Mine output rose, recycling hit a 12-year high, and the 2026 silver deficit looks set to widen
Global silver mine production rose by 3% to 846.6 million ounces in 2025, mostly thanks to stronger by-product output from copper operations in Peru and the ramp-up of Polymetal JSC’s Prognoz mine in Russia.
China and Morocco also added smaller gains, though they were partly offset by weaker output from key operations in Mexico and a decline in Indonesia. Regionally, North America fell 3% to its lowest level in ten years.
Central and South America rose 5%, while Asia slipped 1%. Lead and zinc mines remained the largest source of silver, though their share edged lower year over year. Output from gold operations rose 5%, while copper operations increased 6%.
Recycling rose 2% to 197.6 million ounces in 2025, the highest level in 12 years. Heavy selling of jewelry and silverware supplied much of that material, though refinery bottlenecks limited volumes. In industrial recycling, scrap from ethylene oxide increased while e-scrap fell. For 2026, total silver demand is forecast to slip another 2% to 1.11 billion ounces.

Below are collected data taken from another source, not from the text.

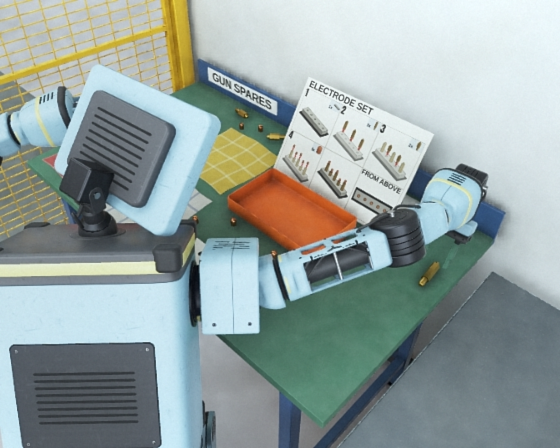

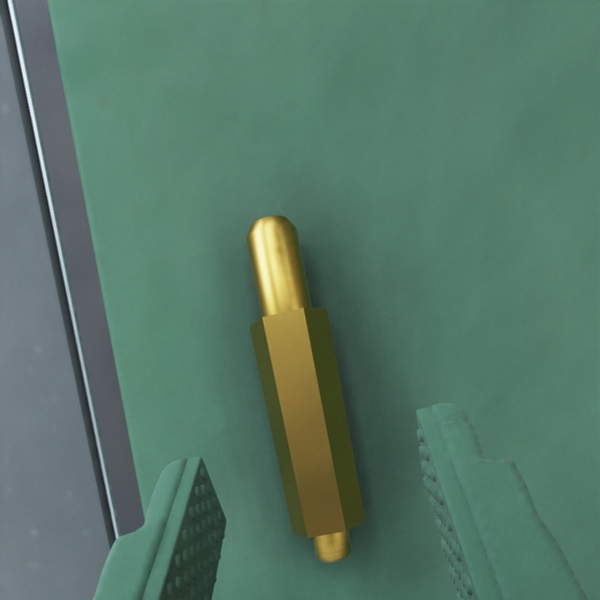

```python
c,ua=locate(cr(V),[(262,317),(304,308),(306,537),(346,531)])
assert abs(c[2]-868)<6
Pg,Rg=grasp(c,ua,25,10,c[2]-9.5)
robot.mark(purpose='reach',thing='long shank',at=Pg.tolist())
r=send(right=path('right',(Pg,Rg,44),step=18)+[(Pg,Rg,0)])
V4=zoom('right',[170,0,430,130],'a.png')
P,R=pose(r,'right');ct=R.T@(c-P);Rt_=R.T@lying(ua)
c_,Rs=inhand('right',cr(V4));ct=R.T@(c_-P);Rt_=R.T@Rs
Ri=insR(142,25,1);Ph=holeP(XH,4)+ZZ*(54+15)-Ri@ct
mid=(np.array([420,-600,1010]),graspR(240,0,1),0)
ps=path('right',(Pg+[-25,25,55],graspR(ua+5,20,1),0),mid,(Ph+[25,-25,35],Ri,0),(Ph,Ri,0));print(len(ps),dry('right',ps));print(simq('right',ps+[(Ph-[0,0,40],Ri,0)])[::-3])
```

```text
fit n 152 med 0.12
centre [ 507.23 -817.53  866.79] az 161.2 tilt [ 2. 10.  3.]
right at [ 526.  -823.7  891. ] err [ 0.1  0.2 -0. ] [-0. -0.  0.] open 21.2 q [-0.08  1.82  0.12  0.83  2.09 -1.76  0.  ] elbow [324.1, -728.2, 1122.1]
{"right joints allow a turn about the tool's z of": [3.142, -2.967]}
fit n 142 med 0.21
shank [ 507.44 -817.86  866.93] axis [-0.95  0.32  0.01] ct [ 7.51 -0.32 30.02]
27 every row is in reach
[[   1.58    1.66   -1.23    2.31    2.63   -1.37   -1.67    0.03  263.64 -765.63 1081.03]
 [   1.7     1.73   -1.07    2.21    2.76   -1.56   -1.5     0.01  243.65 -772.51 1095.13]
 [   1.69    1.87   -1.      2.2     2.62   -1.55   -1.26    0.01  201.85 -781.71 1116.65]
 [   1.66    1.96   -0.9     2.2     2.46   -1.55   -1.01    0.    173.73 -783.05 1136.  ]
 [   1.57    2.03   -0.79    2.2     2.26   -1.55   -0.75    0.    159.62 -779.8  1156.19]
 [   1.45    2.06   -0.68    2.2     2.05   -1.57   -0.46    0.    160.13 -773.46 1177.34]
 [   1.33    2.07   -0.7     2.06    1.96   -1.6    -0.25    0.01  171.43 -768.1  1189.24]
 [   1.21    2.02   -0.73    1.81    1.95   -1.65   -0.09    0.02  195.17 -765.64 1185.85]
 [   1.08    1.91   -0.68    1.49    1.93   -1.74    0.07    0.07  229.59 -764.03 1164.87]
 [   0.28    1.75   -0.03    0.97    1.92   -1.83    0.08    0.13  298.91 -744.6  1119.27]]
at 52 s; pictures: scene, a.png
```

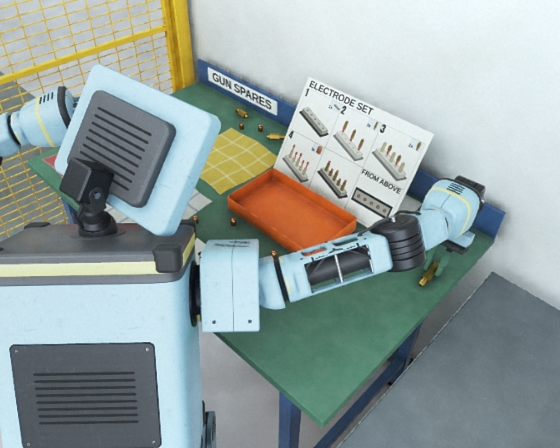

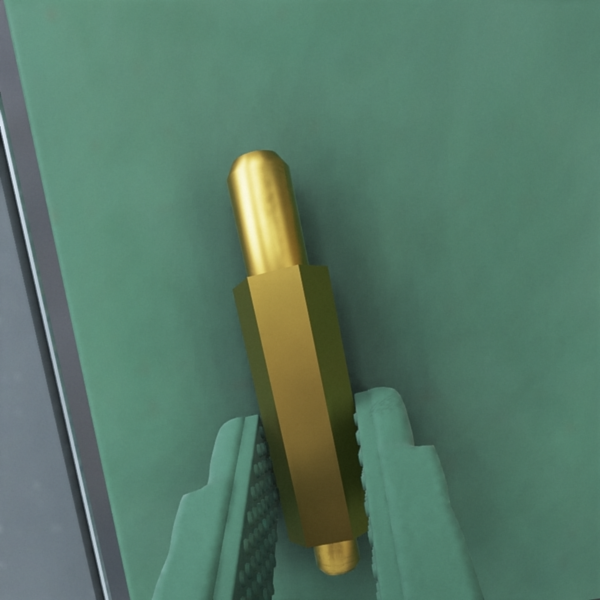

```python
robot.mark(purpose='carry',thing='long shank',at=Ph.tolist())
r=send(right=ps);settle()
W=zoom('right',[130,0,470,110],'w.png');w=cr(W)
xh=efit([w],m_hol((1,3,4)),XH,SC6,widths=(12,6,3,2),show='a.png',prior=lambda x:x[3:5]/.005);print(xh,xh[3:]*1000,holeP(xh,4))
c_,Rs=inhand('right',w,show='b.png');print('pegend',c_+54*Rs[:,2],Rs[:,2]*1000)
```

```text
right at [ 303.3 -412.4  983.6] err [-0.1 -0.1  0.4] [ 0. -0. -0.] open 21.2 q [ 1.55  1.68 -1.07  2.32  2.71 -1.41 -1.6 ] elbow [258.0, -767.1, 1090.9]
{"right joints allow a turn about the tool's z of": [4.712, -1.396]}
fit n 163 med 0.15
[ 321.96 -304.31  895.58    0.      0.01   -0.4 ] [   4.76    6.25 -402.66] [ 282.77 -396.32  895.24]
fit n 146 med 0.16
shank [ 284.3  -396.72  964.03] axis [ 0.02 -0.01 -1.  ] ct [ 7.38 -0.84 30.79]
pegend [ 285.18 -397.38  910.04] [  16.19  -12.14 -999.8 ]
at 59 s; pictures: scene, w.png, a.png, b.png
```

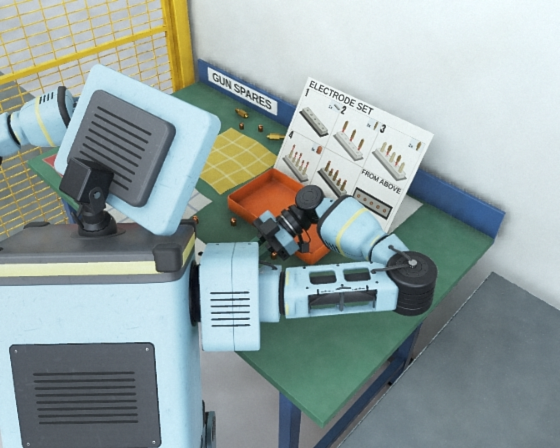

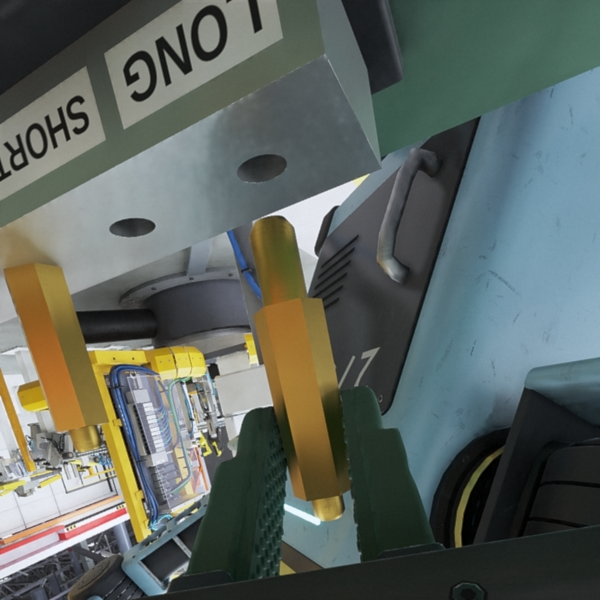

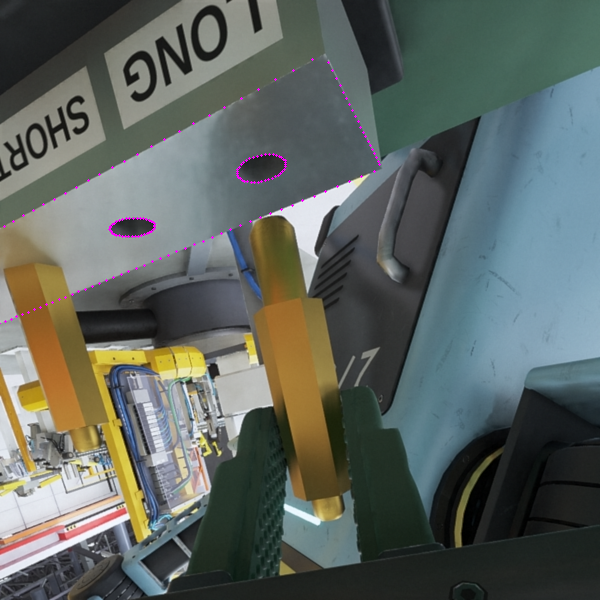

Jewelry and silverware are both expected to post double-digit losses as high prices keep biting. Industrial demand is projected to fall 3%, mainly because photovoltaic offtake is expected to slow further. Some of that weakness should be offset by an 18% jump in coin and net bar demand.
Global mine production is expected to stay flat as grade and operating pressure across major producing regions offsets modest growth at a small number of assets. That leaves the structural silver deficit widening to 46.3 million ounces.
Analysts at BlackRock and JPMorgan expect silver to be worth over $80 per ounce by the end of 2026, with $100 possible by 2030.